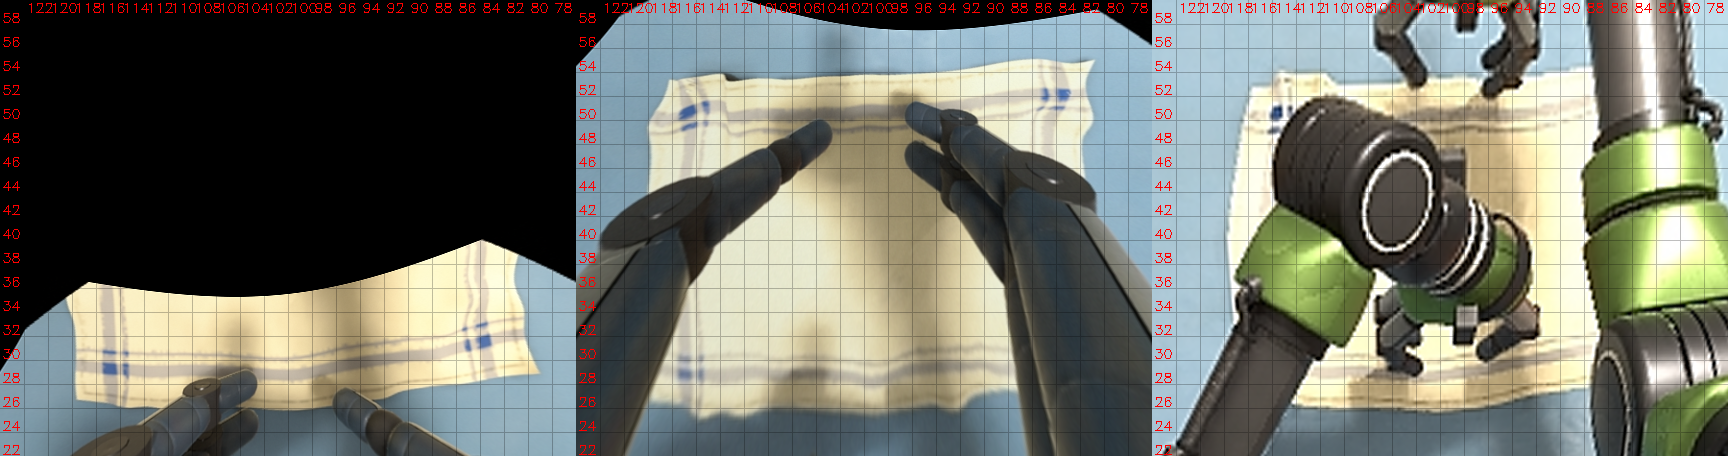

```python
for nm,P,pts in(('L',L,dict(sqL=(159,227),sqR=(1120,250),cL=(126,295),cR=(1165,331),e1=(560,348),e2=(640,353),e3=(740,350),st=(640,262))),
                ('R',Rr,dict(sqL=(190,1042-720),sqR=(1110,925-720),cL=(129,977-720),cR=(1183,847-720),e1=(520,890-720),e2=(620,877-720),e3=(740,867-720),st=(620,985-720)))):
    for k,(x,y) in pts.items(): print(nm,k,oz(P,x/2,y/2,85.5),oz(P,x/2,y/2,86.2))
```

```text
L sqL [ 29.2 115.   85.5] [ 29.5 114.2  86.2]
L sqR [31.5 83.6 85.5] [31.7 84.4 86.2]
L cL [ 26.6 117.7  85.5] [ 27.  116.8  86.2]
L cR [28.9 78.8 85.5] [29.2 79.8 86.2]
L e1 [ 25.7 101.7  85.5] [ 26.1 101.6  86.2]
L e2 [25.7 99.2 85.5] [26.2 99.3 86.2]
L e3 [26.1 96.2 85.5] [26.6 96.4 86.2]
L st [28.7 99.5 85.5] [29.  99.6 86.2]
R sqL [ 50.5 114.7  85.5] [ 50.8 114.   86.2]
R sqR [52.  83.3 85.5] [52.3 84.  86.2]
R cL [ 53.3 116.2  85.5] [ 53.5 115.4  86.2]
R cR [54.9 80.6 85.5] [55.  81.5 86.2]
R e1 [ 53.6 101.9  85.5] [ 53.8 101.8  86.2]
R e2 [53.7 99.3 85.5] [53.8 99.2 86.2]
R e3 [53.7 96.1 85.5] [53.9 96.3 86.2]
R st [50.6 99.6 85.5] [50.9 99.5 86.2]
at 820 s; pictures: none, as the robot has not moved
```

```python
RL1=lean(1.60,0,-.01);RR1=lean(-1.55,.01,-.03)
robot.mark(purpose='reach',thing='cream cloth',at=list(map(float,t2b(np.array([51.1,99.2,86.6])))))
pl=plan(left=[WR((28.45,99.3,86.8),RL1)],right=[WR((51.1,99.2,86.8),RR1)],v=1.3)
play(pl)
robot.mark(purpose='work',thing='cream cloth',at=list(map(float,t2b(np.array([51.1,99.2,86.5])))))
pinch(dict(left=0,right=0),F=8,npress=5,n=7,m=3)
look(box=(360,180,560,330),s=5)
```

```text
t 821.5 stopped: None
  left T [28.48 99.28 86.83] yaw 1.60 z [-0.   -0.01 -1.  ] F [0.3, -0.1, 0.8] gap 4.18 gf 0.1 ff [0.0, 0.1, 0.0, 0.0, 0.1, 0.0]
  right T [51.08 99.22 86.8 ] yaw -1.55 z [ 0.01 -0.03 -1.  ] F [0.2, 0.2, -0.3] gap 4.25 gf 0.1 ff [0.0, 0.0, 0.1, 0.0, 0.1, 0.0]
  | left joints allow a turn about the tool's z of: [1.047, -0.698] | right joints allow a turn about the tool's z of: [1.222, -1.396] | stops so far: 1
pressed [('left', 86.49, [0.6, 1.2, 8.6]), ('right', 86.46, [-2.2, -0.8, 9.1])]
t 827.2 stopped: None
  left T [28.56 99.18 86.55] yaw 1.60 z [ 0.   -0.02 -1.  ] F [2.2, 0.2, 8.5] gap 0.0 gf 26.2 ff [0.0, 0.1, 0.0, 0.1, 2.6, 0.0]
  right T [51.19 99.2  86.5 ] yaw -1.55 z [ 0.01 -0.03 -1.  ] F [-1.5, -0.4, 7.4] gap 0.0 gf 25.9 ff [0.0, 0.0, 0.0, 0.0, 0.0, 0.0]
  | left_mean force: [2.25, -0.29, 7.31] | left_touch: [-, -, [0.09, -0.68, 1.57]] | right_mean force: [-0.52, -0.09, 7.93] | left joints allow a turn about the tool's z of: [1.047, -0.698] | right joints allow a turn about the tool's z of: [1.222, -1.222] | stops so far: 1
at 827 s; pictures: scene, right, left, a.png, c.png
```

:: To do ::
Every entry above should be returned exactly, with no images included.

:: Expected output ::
```python
for nm,P,pts in(('L',L,dict(sqL=(159,227),sqR=(1120,250),cL=(126,295),cR=(1165,331),e1=(560,348),e2=(640,353),e3=(740,350),st=(640,262))),
                ('R',Rr,dict(sqL=(190,1042-720),sqR=(1110,925-720),cL=(129,977-720),cR=(1183,847-720),e1=(520,890-720),e2=(620,877-720),e3=(740,867-720),st=(620,985-720)))):
    for k,(x,y) in pts.items(): print(nm,k,oz(P,x/2,y/2,85.5),oz(P,x/2,y/2,86.2))
```

```text
L sqL [ 29.2 115.   85.5] [ 29.5 114.2  86.2]
L sqR [31.5 83.6 85.5] [31.7 84.4 86.2]
L cL [ 26.6 117.7  85.5] [ 27.  116.8  86.2]
L cR [28.9 78.8 85.5] [29.2 79.8 86.2]
L e1 [ 25.7 101.7  85.5] [ 26.1 101.6  86.2]
L e2 [25.7 99.2 85.5] [26.2 99.3 86.2]
L e3 [26.1 96.2 85.5] [26.6 96.4 86.2]
L st [28.7 99.5 85.5] [29.  99.6 86.2]
R sqL [ 50.5 114.7  85.5] [ 50.8 114.   86.2]
R sqR [52.  83.3 85.5] [52.3 84.  86.2]
R cL [ 53.3 116.2  85.5] [ 53.5 115.4  86.2]
R cR [54.9 80.6 85.5] [55.  81.5 86.2]
R e1 [ 53.6 101.9  85.5] [ 53.8 101.8  86.2]
R e2 [53.7 99.3 85.5] [53.8 99.2 86.2]
R e3 [53.7 96.1 85.5] [53.9 96.3 86.2]
R st [50.6 99.6 85.5] [50.9 99.5 86.2]
at 820 s; pictures: none, as the robot has not moved
```

```python
RL1=lean(1.60,0,-.01);RR1=lean(-1.55,.01,-.03)
robot.mark(purpose='reach',thing='cream cloth',at=list(map(float,t2b(np.array([51.1,99.2,86.6])))))
pl=plan(left=[WR((28.45,99.3,86.8),RL1)],right=[WR((51.1,99.2,86.8),RR1)],v=1.3)
play(pl)
robot.mark(purpose='work',thing='cream cloth',at=list(map(float,t2b(np.array([51.1,99.2,86.5])))))
pinch(dict(left=0,right=0),F=8,npress=5,n=7,m=3)
look(box=(360,180,560,330),s=5)
```

```text
t 821.5 stopped: None
  left T [28.48 99.28 86.83] yaw 1.60 z [-0.   -0.01 -1.  ] F [0.3, -0.1, 0.8] gap 4.18 gf 0.1 ff [0.0, 0.1, 0.0, 0.0, 0.1, 0.0]
  right T [51.08 99.22 86.8 ] yaw -1.55 z [ 0.01 -0.03 -1.  ] F [0.2, 0.2, -0.3] gap 4.25 gf 0.1 ff [0.0, 0.0, 0.1, 0.0, 0.1, 0.0]
  | left joints allow a turn about the tool's z of: [1.047, -0.698] | right joints allow a turn about the tool's z of: [1.222, -1.396] | stops so far: 1
pressed [('left', 86.49, [0.6, 1.2, 8.6]), ('right', 86.46, [-2.2, -0.8, 9.1])]
t 827.2 stopped: None
  left T [28.56 99.18 86.55] yaw 1.60 z [ 0.   -0.02 -1.  ] F [2.2, 0.2, 8.5] gap 0.0 gf 26.2 ff [0.0, 0.1, 0.0, 0.1, 2.6, 0.0]
  right T [51.19 99.2  86.5 ] yaw -1.55 z [ 0.01 -0.03 -1.  ] F [-1.5, -0.4, 7.4] gap 0.0 gf 25.9 ff [0.0, 0.0, 0.0, 0.0, 0.0, 0.0]
  | left_mean force: [2.25, -0.29, 7.31] | left_touch: [-, -, [0.09, -0.68, 1.57]] | right_mean force: [-0.52, -0.09, 7.93] | left joints allow a turn about the tool's z of: [1.047, -0.698] | right joints allow a turn about the tool's z of: [1.222, -1.222] | stops so far: 1
at 827 s; pictures: scene, right, left, a.png, c.png
```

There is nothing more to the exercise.